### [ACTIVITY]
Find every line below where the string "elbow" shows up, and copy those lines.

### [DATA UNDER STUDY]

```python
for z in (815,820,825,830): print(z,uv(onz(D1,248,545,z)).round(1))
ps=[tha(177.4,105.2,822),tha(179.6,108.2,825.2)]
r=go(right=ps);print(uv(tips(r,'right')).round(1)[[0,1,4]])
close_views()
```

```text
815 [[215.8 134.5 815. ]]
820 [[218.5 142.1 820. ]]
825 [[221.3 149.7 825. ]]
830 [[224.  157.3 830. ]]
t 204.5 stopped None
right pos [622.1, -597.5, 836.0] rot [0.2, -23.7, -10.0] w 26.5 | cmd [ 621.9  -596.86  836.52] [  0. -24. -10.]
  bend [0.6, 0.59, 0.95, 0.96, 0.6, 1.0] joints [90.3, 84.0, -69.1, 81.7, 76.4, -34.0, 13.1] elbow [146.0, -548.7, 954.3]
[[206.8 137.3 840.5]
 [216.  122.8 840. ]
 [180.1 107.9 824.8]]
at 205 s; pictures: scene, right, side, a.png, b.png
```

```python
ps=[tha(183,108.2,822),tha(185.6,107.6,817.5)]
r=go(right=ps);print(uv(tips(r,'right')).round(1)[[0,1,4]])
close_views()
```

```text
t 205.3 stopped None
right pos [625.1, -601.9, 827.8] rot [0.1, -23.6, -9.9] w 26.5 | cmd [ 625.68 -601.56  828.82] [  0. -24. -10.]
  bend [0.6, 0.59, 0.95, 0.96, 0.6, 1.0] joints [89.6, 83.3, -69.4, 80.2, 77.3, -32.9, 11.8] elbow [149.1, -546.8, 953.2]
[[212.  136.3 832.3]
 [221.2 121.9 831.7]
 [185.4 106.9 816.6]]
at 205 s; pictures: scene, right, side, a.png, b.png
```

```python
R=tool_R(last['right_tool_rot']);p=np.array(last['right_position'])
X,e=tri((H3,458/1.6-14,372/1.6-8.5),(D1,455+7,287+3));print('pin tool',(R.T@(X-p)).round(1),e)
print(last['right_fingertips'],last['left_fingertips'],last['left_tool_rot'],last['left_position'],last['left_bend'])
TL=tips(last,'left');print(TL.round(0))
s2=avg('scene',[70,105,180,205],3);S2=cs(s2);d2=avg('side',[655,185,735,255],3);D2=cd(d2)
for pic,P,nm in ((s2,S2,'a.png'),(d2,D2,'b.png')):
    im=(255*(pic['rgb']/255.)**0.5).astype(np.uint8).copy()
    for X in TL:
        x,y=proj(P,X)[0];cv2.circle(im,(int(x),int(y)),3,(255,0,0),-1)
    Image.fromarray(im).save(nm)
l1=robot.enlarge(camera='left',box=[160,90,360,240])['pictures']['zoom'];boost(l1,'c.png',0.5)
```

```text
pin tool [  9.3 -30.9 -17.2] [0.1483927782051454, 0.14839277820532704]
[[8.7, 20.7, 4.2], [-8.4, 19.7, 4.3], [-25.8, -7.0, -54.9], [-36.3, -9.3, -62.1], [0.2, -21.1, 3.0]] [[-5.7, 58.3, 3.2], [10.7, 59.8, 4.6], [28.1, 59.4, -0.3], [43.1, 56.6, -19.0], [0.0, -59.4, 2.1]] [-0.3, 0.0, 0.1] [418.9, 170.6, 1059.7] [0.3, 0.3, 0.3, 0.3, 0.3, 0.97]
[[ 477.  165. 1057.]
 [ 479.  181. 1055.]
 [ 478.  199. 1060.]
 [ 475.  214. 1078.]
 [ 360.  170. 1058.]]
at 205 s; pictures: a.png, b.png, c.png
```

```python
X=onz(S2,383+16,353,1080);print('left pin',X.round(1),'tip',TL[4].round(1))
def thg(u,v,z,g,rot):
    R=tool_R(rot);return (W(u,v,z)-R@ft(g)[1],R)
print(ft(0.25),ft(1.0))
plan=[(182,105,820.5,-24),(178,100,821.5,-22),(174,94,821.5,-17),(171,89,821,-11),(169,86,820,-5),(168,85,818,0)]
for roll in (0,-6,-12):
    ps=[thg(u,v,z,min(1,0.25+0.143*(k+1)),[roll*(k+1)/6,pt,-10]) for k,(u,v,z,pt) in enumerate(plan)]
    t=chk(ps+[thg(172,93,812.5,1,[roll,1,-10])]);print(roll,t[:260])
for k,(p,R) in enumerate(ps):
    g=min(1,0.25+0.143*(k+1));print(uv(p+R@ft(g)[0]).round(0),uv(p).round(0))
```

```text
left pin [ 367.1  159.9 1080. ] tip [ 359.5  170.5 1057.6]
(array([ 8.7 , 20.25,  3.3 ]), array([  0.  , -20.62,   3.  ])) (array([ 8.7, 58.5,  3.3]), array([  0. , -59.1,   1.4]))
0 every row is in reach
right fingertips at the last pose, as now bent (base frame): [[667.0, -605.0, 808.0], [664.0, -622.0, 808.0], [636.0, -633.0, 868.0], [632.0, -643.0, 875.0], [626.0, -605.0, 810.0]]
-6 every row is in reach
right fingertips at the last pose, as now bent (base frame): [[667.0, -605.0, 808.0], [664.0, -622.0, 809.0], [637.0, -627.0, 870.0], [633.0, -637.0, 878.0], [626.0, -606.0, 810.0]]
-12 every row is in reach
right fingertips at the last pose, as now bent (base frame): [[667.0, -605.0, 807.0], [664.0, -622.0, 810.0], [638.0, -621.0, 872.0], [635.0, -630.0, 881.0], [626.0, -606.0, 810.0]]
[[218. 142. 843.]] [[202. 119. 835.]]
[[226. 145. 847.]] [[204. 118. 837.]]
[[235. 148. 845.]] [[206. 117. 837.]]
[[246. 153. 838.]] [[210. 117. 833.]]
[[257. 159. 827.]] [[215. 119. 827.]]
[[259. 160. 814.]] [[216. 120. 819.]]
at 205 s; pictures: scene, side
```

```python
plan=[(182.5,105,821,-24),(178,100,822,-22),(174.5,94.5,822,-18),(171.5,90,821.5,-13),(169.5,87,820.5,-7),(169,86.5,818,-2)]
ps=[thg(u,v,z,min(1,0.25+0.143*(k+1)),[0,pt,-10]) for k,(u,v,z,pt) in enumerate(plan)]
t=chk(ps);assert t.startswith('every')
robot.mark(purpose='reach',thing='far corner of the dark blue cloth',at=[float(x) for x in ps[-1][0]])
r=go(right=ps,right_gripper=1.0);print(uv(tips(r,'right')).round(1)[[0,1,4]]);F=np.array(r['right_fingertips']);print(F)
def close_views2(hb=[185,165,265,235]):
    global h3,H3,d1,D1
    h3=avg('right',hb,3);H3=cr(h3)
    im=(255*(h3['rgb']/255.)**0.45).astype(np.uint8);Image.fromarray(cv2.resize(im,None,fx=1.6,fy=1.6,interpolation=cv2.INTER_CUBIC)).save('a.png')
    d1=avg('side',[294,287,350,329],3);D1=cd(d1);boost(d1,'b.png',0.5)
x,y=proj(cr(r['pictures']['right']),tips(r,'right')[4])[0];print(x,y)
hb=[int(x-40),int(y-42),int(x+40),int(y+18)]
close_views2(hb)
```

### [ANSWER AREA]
  bend [0.6, 0.59, 0.95, 0.96, 0.6, 1.0] joints [90.3, 84.0, -69.1, 81.7, 76.4, -34.0, 13.1] elbow [146.0, -548.7, 954.3]
  bend [0.6, 0.59, 0.95, 0.96, 0.6, 1.0] joints [89.6, 83.3, -69.4, 80.2, 77.3, -32.9, 11.8] elbow [149.1, -546.8, 953.2]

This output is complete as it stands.